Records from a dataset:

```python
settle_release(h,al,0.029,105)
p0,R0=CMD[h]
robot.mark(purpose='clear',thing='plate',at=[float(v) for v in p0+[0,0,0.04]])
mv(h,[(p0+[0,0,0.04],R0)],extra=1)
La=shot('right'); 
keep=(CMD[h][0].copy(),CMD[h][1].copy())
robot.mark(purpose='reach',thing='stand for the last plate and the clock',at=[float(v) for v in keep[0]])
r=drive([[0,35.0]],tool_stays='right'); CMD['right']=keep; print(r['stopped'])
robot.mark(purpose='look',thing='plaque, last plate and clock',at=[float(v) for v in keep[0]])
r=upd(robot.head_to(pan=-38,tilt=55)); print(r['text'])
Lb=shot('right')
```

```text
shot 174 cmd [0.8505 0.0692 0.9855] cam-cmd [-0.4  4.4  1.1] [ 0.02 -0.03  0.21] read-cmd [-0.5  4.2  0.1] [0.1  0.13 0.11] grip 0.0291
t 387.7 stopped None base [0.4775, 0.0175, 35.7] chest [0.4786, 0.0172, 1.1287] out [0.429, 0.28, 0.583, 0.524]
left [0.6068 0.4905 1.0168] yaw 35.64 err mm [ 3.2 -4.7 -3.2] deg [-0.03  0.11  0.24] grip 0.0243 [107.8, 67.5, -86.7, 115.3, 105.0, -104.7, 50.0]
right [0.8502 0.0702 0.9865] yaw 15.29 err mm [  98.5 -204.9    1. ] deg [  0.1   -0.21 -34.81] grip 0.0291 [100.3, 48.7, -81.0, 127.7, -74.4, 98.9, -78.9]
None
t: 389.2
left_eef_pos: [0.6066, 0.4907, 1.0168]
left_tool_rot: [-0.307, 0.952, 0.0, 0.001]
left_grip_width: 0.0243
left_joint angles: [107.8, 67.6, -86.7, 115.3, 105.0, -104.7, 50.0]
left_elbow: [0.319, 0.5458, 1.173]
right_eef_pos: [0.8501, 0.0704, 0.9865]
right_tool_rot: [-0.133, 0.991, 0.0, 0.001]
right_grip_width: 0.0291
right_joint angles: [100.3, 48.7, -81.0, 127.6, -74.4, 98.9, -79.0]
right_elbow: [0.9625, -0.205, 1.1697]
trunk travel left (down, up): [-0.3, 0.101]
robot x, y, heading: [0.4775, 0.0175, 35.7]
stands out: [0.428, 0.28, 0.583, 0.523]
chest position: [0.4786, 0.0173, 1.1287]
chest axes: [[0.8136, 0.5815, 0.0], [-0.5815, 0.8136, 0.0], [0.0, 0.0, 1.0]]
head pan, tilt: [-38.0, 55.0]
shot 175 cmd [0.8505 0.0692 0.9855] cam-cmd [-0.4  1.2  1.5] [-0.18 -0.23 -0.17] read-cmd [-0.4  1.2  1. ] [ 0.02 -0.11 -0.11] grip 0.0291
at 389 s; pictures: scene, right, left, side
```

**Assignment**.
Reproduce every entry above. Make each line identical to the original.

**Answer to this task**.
```python
settle_release(h,al,0.029,105)
p0,R0=CMD[h]
robot.mark(purpose='clear',thing='plate',at=[float(v) for v in p0+[0,0,0.04]])
mv(h,[(p0+[0,0,0.04],R0)],extra=1)
La=shot('right'); 
keep=(CMD[h][0].copy(),CMD[h][1].copy())
robot.mark(purpose='reach',thing='stand for the last plate and the clock',at=[float(v) for v in keep[0]])
r=drive([[0,35.0]],tool_stays='right'); CMD['right']=keep; print(r['stopped'])
robot.mark(purpose='look',thing='plaque, last plate and clock',at=[float(v) for v in keep[0]])
r=upd(robot.head_to(pan=-38,tilt=55)); print(r['text'])
Lb=shot('right')
```

```text
shot 174 cmd [0.8505 0.0692 0.9855] cam-cmd [-0.4  4.4  1.1] [ 0.02 -0.03  0.21] read-cmd [-0.5  4.2  0.1] [0.1  0.13 0.11] grip 0.0291
t 387.7 stopped None base [0.4775, 0.0175, 35.7] chest [0.4786, 0.0172, 1.1287] out [0.429, 0.28, 0.583, 0.524]
left [0.6068 0.4905 1.0168] yaw 35.64 err mm [ 3.2 -4.7 -3.2] deg [-0.03  0.11  0.24] grip 0.0243 [107.8, 67.5, -86.7, 115.3, 105.0, -104.7, 50.0]
right [0.8502 0.0702 0.9865] yaw 15.29 err mm [  98.5 -204.9    1. ] deg [  0.1   -0.21 -34.81] grip 0.0291 [100.3, 48.7, -81.0, 127.7, -74.4, 98.9, -78.9]
None
t: 389.2
left_eef_pos: [0.6066, 0.4907, 1.0168]
left_tool_rot: [-0.307, 0.952, 0.0, 0.001]
left_grip_width: 0.0243
left_joint angles: [107.8, 67.6, -86.7, 115.3, 105.0, -104.7, 50.0]
left_elbow: [0.319, 0.5458, 1.173]
right_eef_pos: [0.8501, 0.0704, 0.9865]
right_tool_rot: [-0.133, 0.991, 0.0, 0.001]
right_grip_width: 0.0291
right_joint angles: [100.3, 48.7, -81.0, 127.6, -74.4, 98.9, -79.0]
right_elbow: [0.9625, -0.205, 1.1697]
trunk travel left (down, up): [-0.3, 0.101]
robot x, y, heading: [0.4775, 0.0175, 35.7]
stands out: [0.428, 0.28, 0.583, 0.523]
chest position: [0.4786, 0.0173, 1.1287]
chest axes: [[0.8136, 0.5815, 0.0], [-0.5815, 0.8136, 0.0], [0.0, 0.0, 1.0]]
head pan, tilt: [-38.0, 55.0]
shot 175 cmd [0.8505 0.0692 0.9855] cam-cmd [-0.4  1.2  1.5] [-0.18 -0.23 -0.17] read-cmd [-0.4  1.2  1. ] [ 0.02 -0.11 -0.11] grip 0.0291
at 389 s; pictures: scene, right, left, side
```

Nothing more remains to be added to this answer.